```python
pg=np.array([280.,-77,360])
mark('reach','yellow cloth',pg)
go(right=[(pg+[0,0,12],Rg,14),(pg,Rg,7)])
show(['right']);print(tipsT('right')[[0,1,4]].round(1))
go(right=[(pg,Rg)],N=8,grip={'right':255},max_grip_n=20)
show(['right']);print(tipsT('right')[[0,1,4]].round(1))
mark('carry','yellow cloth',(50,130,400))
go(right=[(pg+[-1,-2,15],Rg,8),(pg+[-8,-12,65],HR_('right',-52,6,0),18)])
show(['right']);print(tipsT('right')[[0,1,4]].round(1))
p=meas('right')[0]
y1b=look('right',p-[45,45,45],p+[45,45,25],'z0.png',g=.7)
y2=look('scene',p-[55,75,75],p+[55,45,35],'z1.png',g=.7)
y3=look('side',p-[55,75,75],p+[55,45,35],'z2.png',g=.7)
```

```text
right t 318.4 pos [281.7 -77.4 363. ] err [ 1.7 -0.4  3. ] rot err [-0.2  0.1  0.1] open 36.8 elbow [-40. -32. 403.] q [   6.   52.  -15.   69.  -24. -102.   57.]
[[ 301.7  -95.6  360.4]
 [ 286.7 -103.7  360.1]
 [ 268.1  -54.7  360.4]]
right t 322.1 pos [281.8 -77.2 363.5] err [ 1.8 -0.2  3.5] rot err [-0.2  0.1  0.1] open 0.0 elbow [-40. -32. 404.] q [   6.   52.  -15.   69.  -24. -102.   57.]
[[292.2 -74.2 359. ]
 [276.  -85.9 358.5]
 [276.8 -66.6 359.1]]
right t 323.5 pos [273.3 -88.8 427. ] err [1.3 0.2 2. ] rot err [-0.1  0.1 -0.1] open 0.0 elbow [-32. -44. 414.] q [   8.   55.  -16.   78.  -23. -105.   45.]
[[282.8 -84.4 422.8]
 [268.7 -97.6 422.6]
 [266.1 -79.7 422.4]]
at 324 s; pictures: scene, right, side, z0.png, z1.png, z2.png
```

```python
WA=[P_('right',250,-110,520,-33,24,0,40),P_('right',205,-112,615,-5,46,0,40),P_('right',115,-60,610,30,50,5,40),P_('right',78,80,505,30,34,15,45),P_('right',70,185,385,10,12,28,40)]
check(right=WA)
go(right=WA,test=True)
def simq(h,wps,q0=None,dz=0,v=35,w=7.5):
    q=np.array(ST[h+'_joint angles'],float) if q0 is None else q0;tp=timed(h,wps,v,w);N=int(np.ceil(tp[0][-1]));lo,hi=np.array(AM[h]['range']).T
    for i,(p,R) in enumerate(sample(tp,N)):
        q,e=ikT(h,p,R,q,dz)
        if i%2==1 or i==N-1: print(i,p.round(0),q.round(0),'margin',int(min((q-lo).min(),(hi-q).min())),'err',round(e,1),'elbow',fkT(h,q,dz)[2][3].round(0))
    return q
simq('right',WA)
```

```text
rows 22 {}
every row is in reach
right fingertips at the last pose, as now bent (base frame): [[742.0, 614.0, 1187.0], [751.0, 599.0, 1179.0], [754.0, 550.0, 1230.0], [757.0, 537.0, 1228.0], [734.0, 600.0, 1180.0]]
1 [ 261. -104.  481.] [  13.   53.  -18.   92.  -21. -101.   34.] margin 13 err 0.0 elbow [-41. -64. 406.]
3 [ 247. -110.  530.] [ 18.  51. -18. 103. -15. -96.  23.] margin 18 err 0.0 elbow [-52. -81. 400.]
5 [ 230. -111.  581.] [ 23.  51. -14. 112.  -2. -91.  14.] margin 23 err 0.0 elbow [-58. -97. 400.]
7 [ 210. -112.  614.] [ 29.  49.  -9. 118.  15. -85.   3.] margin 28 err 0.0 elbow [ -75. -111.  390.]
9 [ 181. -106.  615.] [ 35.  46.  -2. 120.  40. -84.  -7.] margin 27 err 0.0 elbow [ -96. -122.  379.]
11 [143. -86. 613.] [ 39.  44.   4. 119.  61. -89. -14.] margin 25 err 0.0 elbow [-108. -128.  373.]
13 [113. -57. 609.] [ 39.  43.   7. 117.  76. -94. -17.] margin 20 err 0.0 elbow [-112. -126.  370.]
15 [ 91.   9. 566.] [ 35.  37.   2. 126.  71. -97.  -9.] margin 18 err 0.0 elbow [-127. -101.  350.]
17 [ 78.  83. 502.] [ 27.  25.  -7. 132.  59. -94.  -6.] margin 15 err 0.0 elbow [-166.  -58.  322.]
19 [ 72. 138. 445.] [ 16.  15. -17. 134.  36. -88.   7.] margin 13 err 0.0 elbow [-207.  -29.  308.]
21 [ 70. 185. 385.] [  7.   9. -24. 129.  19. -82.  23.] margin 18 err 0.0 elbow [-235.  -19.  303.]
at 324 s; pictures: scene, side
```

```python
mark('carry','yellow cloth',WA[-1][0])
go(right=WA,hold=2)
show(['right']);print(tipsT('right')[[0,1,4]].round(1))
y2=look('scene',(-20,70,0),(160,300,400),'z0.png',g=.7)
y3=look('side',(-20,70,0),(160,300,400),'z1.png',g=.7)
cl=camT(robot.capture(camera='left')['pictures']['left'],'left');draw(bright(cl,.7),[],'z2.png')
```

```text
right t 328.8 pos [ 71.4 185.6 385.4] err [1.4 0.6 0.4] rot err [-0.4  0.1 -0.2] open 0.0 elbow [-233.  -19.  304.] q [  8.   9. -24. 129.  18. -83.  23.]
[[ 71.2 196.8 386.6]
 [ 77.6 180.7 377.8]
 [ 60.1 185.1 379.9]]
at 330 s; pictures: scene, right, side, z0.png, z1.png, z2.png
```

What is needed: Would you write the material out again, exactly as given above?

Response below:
```python
pg=np.array([280.,-77,360])
mark('reach','yellow cloth',pg)
go(right=[(pg+[0,0,12],Rg,14),(pg,Rg,7)])
show(['right']);print(tipsT('right')[[0,1,4]].round(1))
go(right=[(pg,Rg)],N=8,grip={'right':255},max_grip_n=20)
show(['right']);print(tipsT('right')[[0,1,4]].round(1))
mark('carry','yellow cloth',(50,130,400))
go(right=[(pg+[-1,-2,15],Rg,8),(pg+[-8,-12,65],HR_('right',-52,6,0),18)])
show(['right']);print(tipsT('right')[[0,1,4]].round(1))
p=meas('right')[0]
y1b=look('right',p-[45,45,45],p+[45,45,25],'z0.png',g=.7)
y2=look('scene',p-[55,75,75],p+[55,45,35],'z1.png',g=.7)
y3=look('side',p-[55,75,75],p+[55,45,35],'z2.png',g=.7)
```

```text
right t 318.4 pos [281.7 -77.4 363. ] err [ 1.7 -0.4  3. ] rot err [-0.2  0.1  0.1] open 36.8 elbow [-40. -32. 403.] q [   6.   52.  -15.   69.  -24. -102.   57.]
[[ 301.7  -95.6  360.4]
 [ 286.7 -103.7  360.1]
 [ 268.1  -54.7  360.4]]
right t 322.1 pos [281.8 -77.2 363.5] err [ 1.8 -0.2  3.5] rot err [-0.2  0.1  0.1] open 0.0 elbow [-40. -32. 404.] q [   6.   52.  -15.   69.  -24. -102.   57.]
[[292.2 -74.2 359. ]
 [276.  -85.9 358.5]
 [276.8 -66.6 359.1]]
right t 323.5 pos [273.3 -88.8 427. ] err [1.3 0.2 2. ] rot err [-0.1  0.1 -0.1] open 0.0 elbow [-32. -44. 414.] q [   8.   55.  -16.   78.  -23. -105.   45.]
[[282.8 -84.4 422.8]
 [268.7 -97.6 422.6]
 [266.1 -79.7 422.4]]
at 324 s; pictures: scene, right, side, z0.png, z1.png, z2.png
```

```python
WA=[P_('right',250,-110,520,-33,24,0,40),P_('right',205,-112,615,-5,46,0,40),P_('right',115,-60,610,30,50,5,40),P_('right',78,80,505,30,34,15,45),P_('right',70,185,385,10,12,28,40)]
check(right=WA)
go(right=WA,test=True)
def simq(h,wps,q0=None,dz=0,v=35,w=7.5):
    q=np.array(ST[h+'_joint angles'],float) if q0 is None else q0;tp=timed(h,wps,v,w);N=int(np.ceil(tp[0][-1]));lo,hi=np.array(AM[h]['range']).T
    for i,(p,R) in enumerate(sample(tp,N)):
        q,e=ikT(h,p,R,q,dz)
        if i%2==1 or i==N-1: print(i,p.round(0),q.round(0),'margin',int(min((q-lo).min(),(hi-q).min())),'err',round(e,1),'elbow',fkT(h,q,dz)[2][3].round(0))
    return q
simq('right',WA)
```

```text
rows 22 {}
every row is in reach
right fingertips at the last pose, as now bent (base frame): [[742.0, 614.0, 1187.0], [751.0, 599.0, 1179.0], [754.0, 550.0, 1230.0], [757.0, 537.0, 1228.0], [734.0, 600.0, 1180.0]]
1 [ 261. -104.  481.] [  13.   53.  -18.   92.  -21. -101.   34.] margin 13 err 0.0 elbow [-41. -64. 406.]
3 [ 247. -110.  530.] [ 18.  51. -18. 103. -15. -96.  23.] margin 18 err 0.0 elbow [-52. -81. 400.]
5 [ 230. -111.  581.] [ 23.  51. -14. 112.  -2. -91.  14.] margin 23 err 0.0 elbow [-58. -97. 400.]
7 [ 210. -112.  614.] [ 29.  49.  -9. 118.  15. -85.   3.] margin 28 err 0.0 elbow [ -75. -111.  390.]
9 [ 181. -106.  615.] [ 35.  46.  -2. 120.  40. -84.  -7.] margin 27 err 0.0 elbow [ -96. -122.  379.]
11 [143. -86. 613.] [ 39.  44.   4. 119.  61. -89. -14.] margin 25 err 0.0 elbow [-108. -128.  373.]
13 [113. -57. 609.] [ 39.  43.   7. 117.  76. -94. -17.] margin 20 err 0.0 elbow [-112. -126.  370.]
15 [ 91.   9. 566.] [ 35.  37.   2. 126.  71. -97.  -9.] margin 18 err 0.0 elbow [-127. -101.  350.]
17 [ 78.  83. 502.] [ 27.  25.  -7. 132.  59. -94.  -6.] margin 15 err 0.0 elbow [-166.  -58.  322.]
19 [ 72. 138. 445.] [ 16.  15. -17. 134.  36. -88.   7.] margin 13 err 0.0 elbow [-207.  -29.  308.]
21 [ 70. 185. 385.] [  7.   9. -24. 129.  19. -82.  23.] margin 18 err 0.0 elbow [-235.  -19.  303.]
at 324 s; pictures: scene, side
```

```python
mark('carry','yellow cloth',WA[-1][0])
go(right=WA,hold=2)
show(['right']);print(tipsT('right')[[0,1,4]].round(1))
y2=look('scene',(-20,70,0),(160,300,400),'z0.png',g=.7)
y3=look('side',(-20,70,0),(160,300,400),'z1.png',g=.7)
cl=camT(robot.capture(camera='left')['pictures']['left'],'left');draw(bright(cl,.7),[],'z2.png')
```

```text
right t 328.8 pos [ 71.4 185.6 385.4] err [1.4 0.6 0.4] rot err [-0.4  0.1 -0.2] open 0.0 elbow [-233.  -19.  304.] q [  8.   9. -24. 129.  18. -83.  23.]
[[ 71.2 196.8 386.6]
 [ 77.6 180.7 377.8]
 [ 60.1 185.1 379.9]]
at 330 s; pictures: scene, right, side, z0.png, z1.png, z2.png
```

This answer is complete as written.